The ranch itself was a new experience. There were well-kept stables housing beautiful Appaloosas, cattle everywhere and a bull who seemed to have his own building and a full-time caretaker. He was red and white, like most of the cattle, and as big as a house. When King came home at lunchtime, he found her at the barn, staring at the creature.

“His name is King’s Pride 4120,” he informed her smugly, hands in his pockets. “He’s out of the foundation herd of Herefords Bobby’s grandfather began here, but I’ve improved the strain with selective breeding.”

“Why does he have a number?” she asked. “Has he been arrested or something?”

“That gets complicated.” He threw an affectionate arm around her shoulders and led her back to the house, explaining things like embryo transplants and daily weight-gain ratios and all the intricacies of breeding superior beef cattle. The technical information rattled around in Elissa’s head like marbles, but it was fascinating all the same.

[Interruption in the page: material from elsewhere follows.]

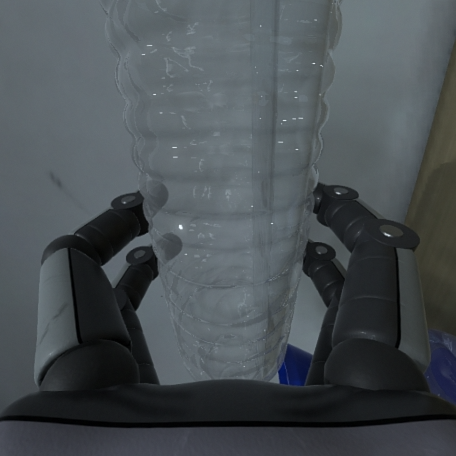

“Margaret’s making beef-salad sandwiches for lunch,” she told him on the front porch, where the big green swing and several rocking chairs faced the open plains.

“How much has she dragged out of you so far?” he asked with a raised eyebrow and a dry smile.

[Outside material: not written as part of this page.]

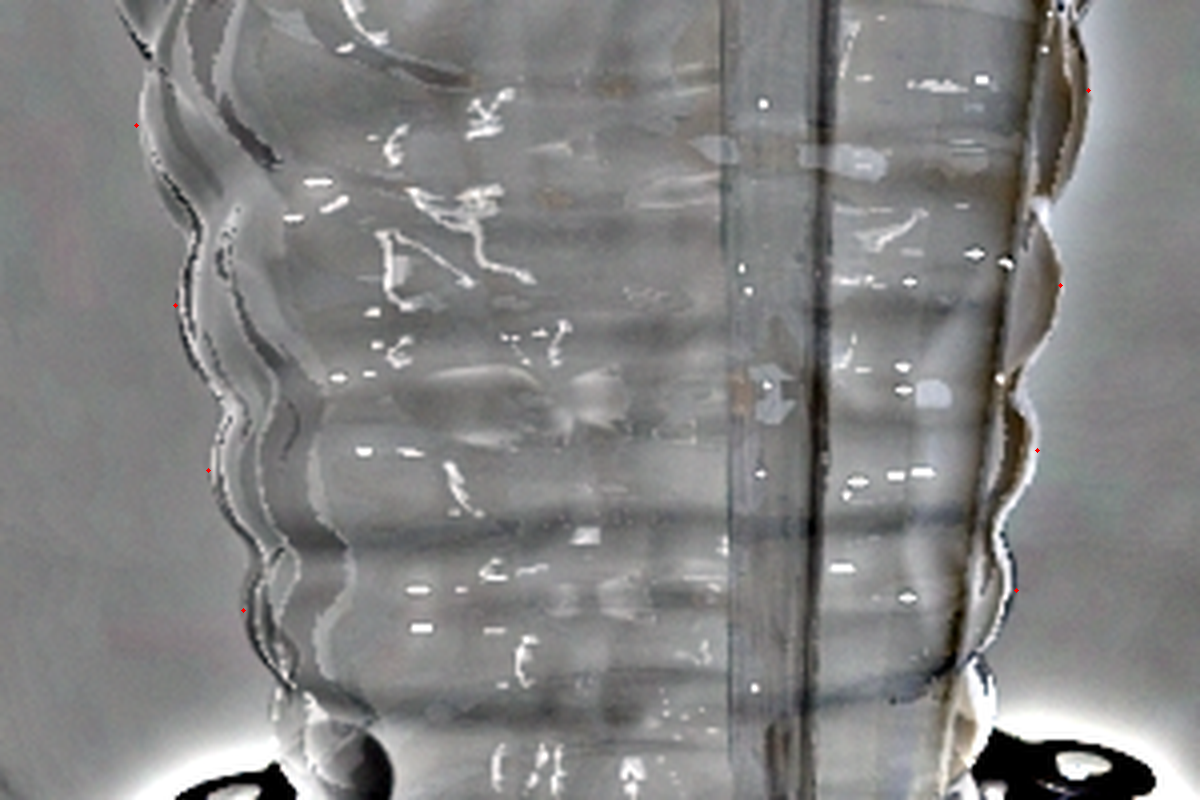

“Before or after she got to the color of my underwear?” She laughed.

He just shook his head.

Lunch was quiet. Margaret went off to listen to the news while she worked in the kitchen, and King didn’t seem inclined to talk. Afterward, he saddled a horse for her with the ease of long practice and helped her into the saddle. This, at least, was familiar. They’d gone riding together in Jamaica several times over the past two years. She glanced at him under the brim of her borrowed straw hat, thinking how everything about him was familiar to her and yet subtly different these days.

He caught her glance and grinned. “Remember the day we rode down the beach hell-for-leather, and you fell off in the surf?”

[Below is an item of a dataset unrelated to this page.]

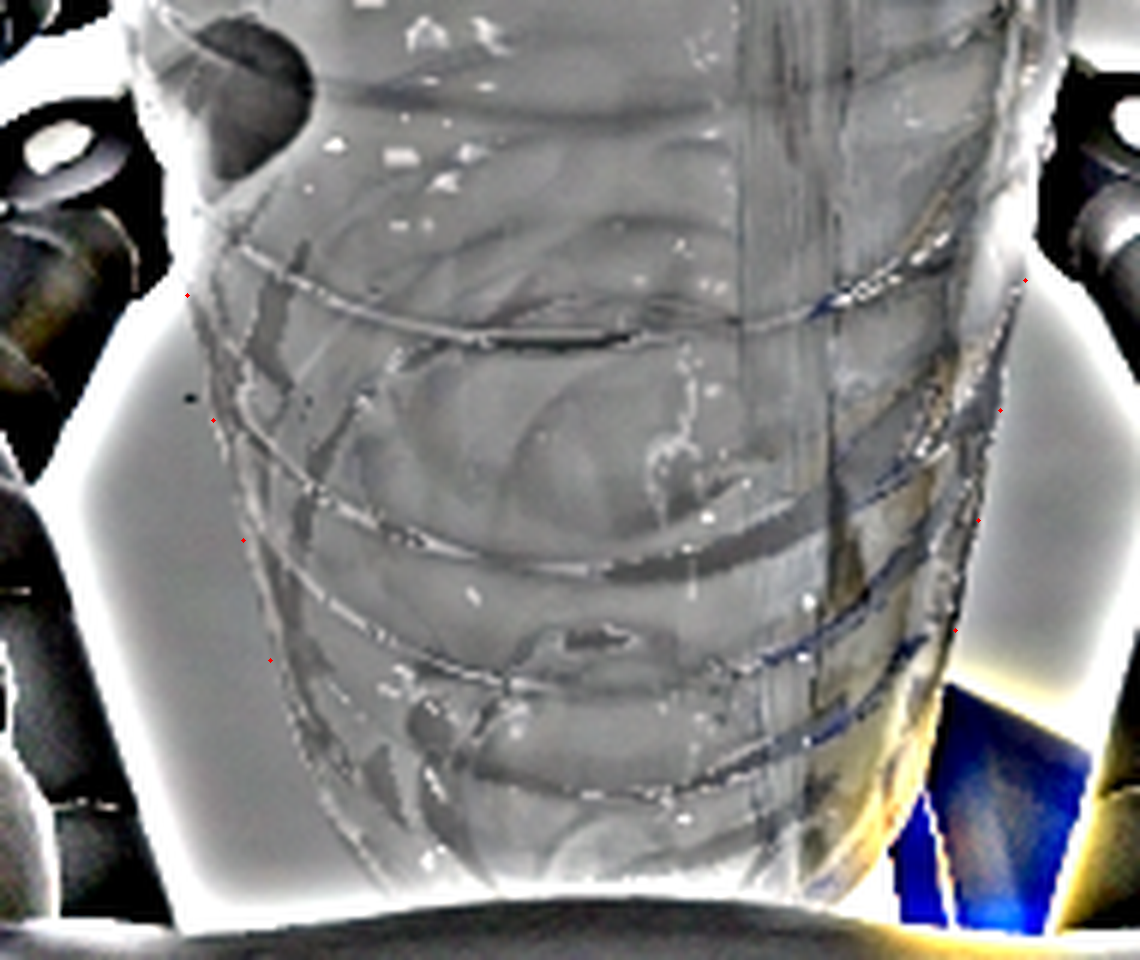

“I’m holding on tight this time,” she retorted, wrapping the reins around her hand. “Lead on, cowboy. You won’t lose me.”

“Let’s see.”

He took off, nudging his Appaloosa gelding to a quick lead. She followed on her mare, laughing delightedly at the open land and his company and the sunny afternoon.

The calves were Herefords, and not newborn as she’d expected. The calves started coming in February and March, he told her, to coincide with his breeding program. They were fattened up and then sold when they reached the desired weight.

“It’s so sad to think of eating them,” she mused while she scratched a white-topknotted head above soulful brown eyes. “Isn’t he cute?”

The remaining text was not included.